Writers & Lovers(53)



The panic feels loud as hell in my head, like being next to a speaker at a concert. I turn back on the light and try to read. The words remain words. I can’t hear them. I can’t lose myself in them. A friend in college once said that she didn’t understand how people read for enjoyment. She couldn’t see or feel anything beyond the words. They never transformed into anything else but the sound of her internal voice reciting sentences. She concluded she had no imagination whatsoever. I wonder if I’m losing my imagination. This fresh fear is ice-cold. Never to be able to read or write again. But really, what does it matter? Two more rejection letters came this week.

I spend the night that way, passing through layers of anxiety, humiliation, and despair. Somewhere close to dawn I lose some consciousness. It isn’t sleep exactly, but I have to think of it as sleep because it’s all I ever get anymore.

When the sun comes up, I surrender and go out running. It has to be a long one, because Oscar and the boys are taking me to play miniature golf. John never forgot my boast that I could beat his father, and today is the day I have to live up to it.

It’s cold, the coldest morning yet. There’s already traffic on Beacon, and I have to wait for the light. The river is flat steel, the sun not high enough to hit it yet. I’m still running in shorts because I don’t have sweats, and after a few miles I lose feeling in my thighs. I run to the Watertown Bridge and come back on the Cambridge side. I pass the tall gray hospital with its stacked rows of windows. On the lower floors you can see flowers on some of the sills. Bless them, my heart seems to say. Bless them all. And my throat closes from the thought of people dying in those rooms and their loved ones losing them, and I have to stop running to suck in enough air.

When I get back, a man and a woman are peering into my windows.

‘Can I help you?’

They whip around. The man sticks out his hand. ‘Chad Belamy. Belamy Realty. You must be the writer.’

The writer. Adam is using me to add some clout to his garage.

‘Jean Hunt.’ She’s my age, but her hair is shellacked in place, and she wears a gray suit, stockings, and pumps, all on a Sunday morning.

She asks about the neighborhood. From her tone and the way she phrases her questions I know she thinks I’m younger than she is. I tell her it seems like a mix of families and empty nesters.

‘And you pay to live in there?’ she says.

‘It’s a very desirable location,’ Chad Belamy says, urging me with his eyes to agree.

‘It’s not as bad as it looks from the outside. You’re welcome to come in.’

She and Chad share a look. ‘No need,’ she says. ‘I’d start from scratch.’ She looks at the yard on the other side. ‘It’s a smaller lot than I’d expected. But it might be all I can afford.’

Adam has listed the property for $375,000. And then she’ll have to build a house on it. All she can afford.

She asks me what kind of writing I do, but I say I have to shower before a friend comes over and excuse myself.

That conversation eats away at the protective coating the run gave me, and I’m feeling pretty jagged when I get in Oscar’s car.

Jasper’s crying. I ask what’s wrong and he shows me his hand, his tiny smooth hand with a fresh bloody scrape across it.

‘Oh my God. What happened?’

Oscar bounces a flat hand covertly near the steering wheel, trying to signal that I should lower my voice.

‘Oscar, he has this gash across his hand.’

The hand bounces more emphatically.

John starts shrieking.

‘What’s going on?’

‘He hit me first. He hit me in the eye!’ John screams.

His face is so red it’s hard to tell, but I think I see a purplish bruise to the side of his left eye.

I turn to Jasper. ‘Did you do that?’

Jasper wails a long incomprehensible sentence.

‘Casey, please turn around,’ Oscar says. ‘You’re just inciting them.’

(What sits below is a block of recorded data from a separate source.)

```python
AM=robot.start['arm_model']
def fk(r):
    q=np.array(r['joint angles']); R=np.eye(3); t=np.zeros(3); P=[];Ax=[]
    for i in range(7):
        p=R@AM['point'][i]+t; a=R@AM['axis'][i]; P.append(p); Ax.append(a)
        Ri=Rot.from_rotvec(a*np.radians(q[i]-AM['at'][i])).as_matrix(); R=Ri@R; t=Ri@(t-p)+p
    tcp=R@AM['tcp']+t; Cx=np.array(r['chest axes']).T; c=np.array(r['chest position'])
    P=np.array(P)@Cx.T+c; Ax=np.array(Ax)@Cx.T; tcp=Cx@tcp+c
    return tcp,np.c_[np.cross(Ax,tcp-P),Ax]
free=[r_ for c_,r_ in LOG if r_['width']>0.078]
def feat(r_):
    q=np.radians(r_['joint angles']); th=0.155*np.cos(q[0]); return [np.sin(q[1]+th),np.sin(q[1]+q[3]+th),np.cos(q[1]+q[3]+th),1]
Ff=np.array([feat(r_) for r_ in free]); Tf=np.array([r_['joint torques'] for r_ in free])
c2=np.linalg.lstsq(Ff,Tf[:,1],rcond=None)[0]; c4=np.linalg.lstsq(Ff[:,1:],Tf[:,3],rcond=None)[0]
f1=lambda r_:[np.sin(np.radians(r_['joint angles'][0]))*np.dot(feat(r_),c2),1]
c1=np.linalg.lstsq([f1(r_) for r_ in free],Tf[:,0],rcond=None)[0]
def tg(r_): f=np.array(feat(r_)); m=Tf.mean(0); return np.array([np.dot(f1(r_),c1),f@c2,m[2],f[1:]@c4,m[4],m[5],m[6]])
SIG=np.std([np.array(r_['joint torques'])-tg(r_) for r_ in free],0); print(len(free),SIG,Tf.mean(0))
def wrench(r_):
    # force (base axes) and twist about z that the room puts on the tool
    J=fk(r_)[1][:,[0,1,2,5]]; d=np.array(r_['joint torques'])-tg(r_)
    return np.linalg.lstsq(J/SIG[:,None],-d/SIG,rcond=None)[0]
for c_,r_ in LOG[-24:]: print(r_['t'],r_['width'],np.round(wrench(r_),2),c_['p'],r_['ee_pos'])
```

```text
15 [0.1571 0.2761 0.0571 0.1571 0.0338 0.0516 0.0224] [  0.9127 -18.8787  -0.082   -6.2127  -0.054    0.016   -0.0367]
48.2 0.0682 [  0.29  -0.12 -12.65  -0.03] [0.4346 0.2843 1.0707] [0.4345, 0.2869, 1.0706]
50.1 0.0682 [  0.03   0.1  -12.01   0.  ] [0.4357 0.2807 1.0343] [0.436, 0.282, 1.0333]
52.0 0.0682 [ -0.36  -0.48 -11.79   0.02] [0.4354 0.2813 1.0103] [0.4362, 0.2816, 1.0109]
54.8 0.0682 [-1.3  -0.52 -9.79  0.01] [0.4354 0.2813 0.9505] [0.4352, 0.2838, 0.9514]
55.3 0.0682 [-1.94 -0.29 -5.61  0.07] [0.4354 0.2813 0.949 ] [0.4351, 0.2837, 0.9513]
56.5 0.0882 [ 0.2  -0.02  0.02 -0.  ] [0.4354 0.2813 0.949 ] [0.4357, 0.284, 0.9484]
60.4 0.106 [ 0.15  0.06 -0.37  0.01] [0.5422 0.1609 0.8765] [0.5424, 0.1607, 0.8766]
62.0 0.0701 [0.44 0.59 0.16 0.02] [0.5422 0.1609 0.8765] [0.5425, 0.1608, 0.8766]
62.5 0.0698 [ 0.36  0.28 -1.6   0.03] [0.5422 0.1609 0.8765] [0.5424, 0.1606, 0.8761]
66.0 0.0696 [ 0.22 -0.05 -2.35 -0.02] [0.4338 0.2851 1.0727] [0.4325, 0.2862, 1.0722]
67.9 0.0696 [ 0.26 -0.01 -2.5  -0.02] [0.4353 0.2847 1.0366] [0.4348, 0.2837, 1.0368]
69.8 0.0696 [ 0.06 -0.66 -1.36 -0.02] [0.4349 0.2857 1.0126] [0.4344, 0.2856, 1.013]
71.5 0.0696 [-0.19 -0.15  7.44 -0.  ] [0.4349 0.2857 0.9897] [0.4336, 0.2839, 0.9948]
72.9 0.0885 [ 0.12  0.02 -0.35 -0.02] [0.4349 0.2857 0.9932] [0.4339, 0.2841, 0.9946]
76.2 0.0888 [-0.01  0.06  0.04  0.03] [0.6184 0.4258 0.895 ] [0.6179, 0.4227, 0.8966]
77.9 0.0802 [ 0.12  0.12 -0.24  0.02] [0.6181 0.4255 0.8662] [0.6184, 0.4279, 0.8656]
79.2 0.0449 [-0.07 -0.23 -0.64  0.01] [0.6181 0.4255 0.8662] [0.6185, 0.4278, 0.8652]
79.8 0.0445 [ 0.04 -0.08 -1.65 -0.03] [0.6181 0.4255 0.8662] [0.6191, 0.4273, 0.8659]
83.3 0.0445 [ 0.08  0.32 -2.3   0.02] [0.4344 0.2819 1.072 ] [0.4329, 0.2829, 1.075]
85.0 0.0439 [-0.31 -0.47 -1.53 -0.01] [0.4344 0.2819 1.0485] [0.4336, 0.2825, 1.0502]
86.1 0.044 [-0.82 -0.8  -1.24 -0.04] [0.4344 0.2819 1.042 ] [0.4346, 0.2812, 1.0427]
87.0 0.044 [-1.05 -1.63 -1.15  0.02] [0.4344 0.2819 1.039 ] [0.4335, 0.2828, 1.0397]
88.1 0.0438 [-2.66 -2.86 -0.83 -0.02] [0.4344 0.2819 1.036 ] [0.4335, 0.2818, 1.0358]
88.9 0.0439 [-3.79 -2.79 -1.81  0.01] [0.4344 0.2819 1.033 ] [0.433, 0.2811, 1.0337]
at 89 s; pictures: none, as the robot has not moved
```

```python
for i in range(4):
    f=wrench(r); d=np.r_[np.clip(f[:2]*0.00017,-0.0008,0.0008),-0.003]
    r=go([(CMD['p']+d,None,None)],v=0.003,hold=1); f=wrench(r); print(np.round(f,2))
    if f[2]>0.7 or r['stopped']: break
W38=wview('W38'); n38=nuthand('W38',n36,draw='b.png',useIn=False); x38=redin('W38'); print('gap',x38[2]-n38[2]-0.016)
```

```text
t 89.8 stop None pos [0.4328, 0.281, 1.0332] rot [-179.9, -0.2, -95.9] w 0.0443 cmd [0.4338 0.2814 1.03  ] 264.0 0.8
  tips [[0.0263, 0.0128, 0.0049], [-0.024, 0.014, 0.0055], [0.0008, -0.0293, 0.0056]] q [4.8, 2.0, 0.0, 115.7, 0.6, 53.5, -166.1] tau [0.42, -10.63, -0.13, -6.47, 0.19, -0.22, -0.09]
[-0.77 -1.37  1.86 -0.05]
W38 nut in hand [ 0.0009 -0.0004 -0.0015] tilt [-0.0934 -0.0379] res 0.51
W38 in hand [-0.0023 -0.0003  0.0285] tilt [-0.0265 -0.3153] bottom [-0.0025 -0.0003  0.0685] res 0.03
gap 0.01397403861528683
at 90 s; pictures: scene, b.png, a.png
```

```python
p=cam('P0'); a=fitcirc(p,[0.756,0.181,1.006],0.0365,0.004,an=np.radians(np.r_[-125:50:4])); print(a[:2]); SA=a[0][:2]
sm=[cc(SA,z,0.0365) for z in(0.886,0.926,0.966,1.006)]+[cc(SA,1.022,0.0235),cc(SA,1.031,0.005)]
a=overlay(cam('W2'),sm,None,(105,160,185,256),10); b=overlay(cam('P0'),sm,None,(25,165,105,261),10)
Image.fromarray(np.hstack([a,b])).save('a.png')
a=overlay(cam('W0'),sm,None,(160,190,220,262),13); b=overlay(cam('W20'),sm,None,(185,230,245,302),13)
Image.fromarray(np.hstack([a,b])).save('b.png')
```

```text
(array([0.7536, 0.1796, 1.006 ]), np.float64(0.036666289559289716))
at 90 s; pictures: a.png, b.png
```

‘Inciting? They’re clobbering each other back there. You need to pull over.’

He laughs. ‘If I pulled over every time they beat on each other we’d never get anywhere.’

‘Oscar, he’s bleeding.’

‘I mean it,’ he says sharply. ‘They’ll be fine.’

I don’t like his tone of voice, but after a few miles they both stop crying. They are laughing about a dog in a pink coat and booties Oscar points out.

Then I start to smell something revolting.

‘God, what is that?’ I try to put down the window but the child locks are on.

There’s giggling from the back seat. Oscar smiles into the rearview. I wheel around.

‘It’s him,’ John says, pointing to his brother. ‘It’s him.’

Jasper gives me a big smile. Then the smell gets even worse.

‘That is so gross. It’s like poop mixed with rotting seagull.’

They all laugh. I’m not trying to be funny.

‘Please let me put down a window.’ I’m trying so hard not to swear in front of them.

‘Someone left her funny bone at home today,’ Oscar says.

‘Someone forgot to take her giggle medicine,’ John says.

Oscar unlocks my window. I lower it and stick my head out as far as it will go.